On the Parameterized Complexity of Red-Blue Points Separation

TL;DR

This paper investigates the computational complexity of separating red and blue points with lines, showing that the general problem is unlikely to be fixed-parameter tractable, but axis-parallel variants are solvable efficiently under certain conditions.

Contribution

It proves the parameterized hardness of the general separation problem and provides fixed-parameter algorithms for the axis-parallel case.

Findings

General problem unlikely to be solved faster than $n^{O(k)}$ time under ETH.

Axis-parallel line separation is fixed-parameter tractable in the size of the blue set.

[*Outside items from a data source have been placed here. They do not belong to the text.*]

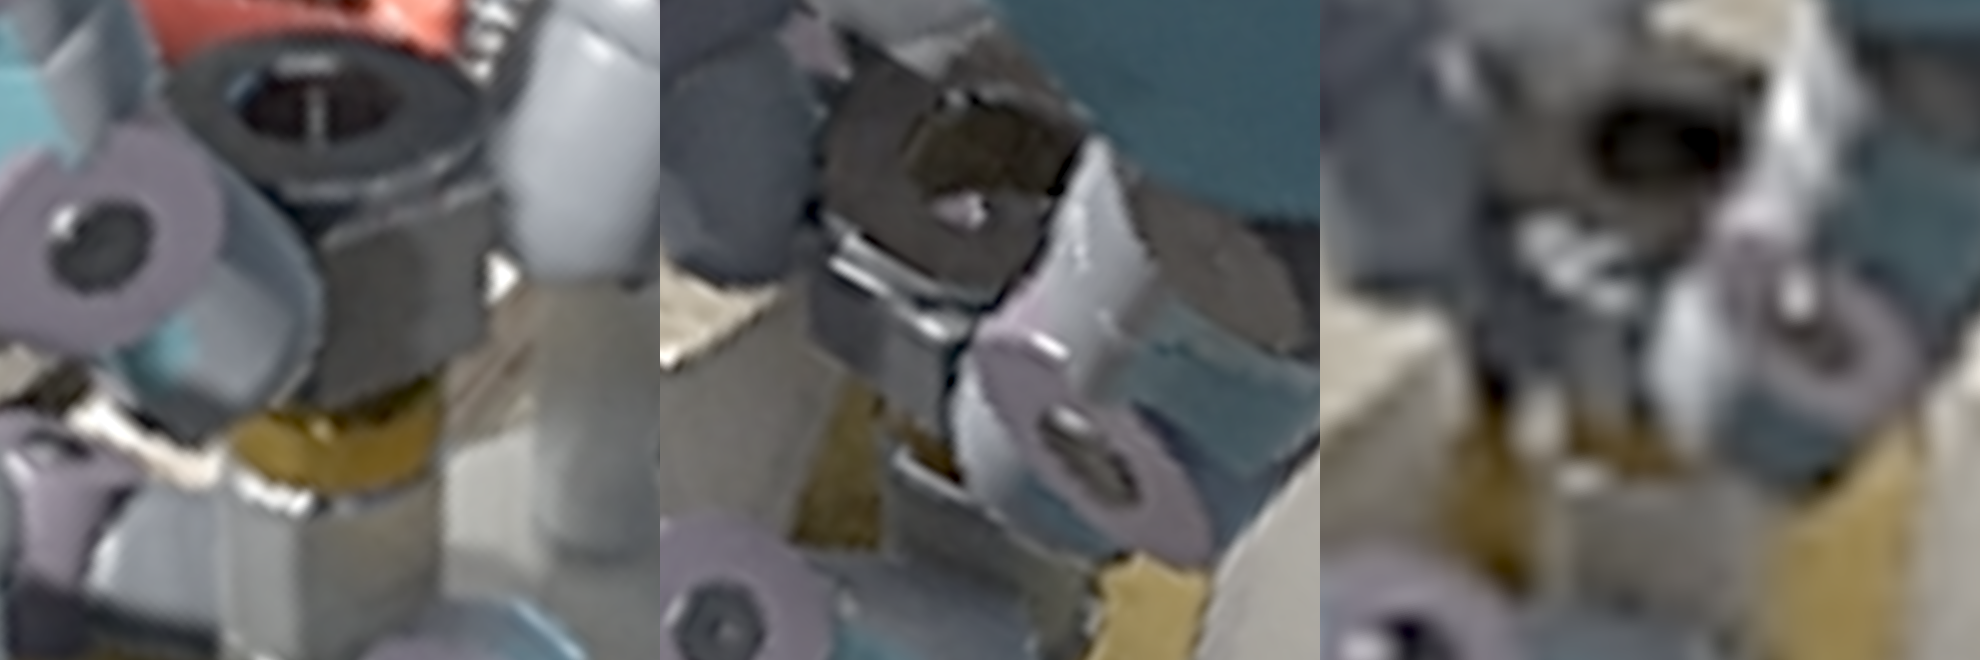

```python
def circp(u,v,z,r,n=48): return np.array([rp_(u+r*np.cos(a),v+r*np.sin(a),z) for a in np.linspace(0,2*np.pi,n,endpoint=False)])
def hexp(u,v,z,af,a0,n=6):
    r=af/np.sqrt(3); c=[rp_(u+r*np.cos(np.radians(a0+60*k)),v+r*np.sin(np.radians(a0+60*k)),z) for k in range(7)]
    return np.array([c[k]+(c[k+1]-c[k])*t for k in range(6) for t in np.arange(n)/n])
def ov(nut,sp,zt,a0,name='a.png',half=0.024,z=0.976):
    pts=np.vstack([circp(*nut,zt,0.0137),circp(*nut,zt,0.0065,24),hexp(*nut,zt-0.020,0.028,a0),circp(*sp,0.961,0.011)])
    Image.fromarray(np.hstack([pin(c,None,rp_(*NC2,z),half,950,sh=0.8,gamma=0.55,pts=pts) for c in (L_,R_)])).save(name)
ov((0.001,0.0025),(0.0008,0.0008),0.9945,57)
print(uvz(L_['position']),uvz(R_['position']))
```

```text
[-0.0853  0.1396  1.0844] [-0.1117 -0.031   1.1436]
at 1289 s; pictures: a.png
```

Algorithm for axis-parallel separation runs in $O^*(9^{|B|})$ time.

Abstract

We study the following geometric separation problem: Given a set $R$ of red points and a set $B$ of blue points in the plane, find a minimum-size set of lines that separate $R$ from $B$. We show that, in its full generality, parameterized by the number of lines $k$ in the solution, the problem is unlikely to be solvable significantly faster than the brute-force $n^{O(k)}$-time algorithm, where $n$ is the total number of points. Indeed, we show that an algorithm running in time $f(k)n^{o(k/ \log k)}$, for any computable function $f$, would disprove ETH. Our reduction crucially relies on selecting lines from a set with a large number of different slopes (i.e., this number is not a function of $k$). Conjecturing that the problem variant where the lines are required to be axis-parallel is FPT in the number of lines, we show the following preliminary result. Separating $R$ from $B$ with a minimum-size set of axis-parallel lines is FPT in the size of either set, and can be solved in time $O^*(9^{|B|})$ (assuming that $B$ is the smallest set).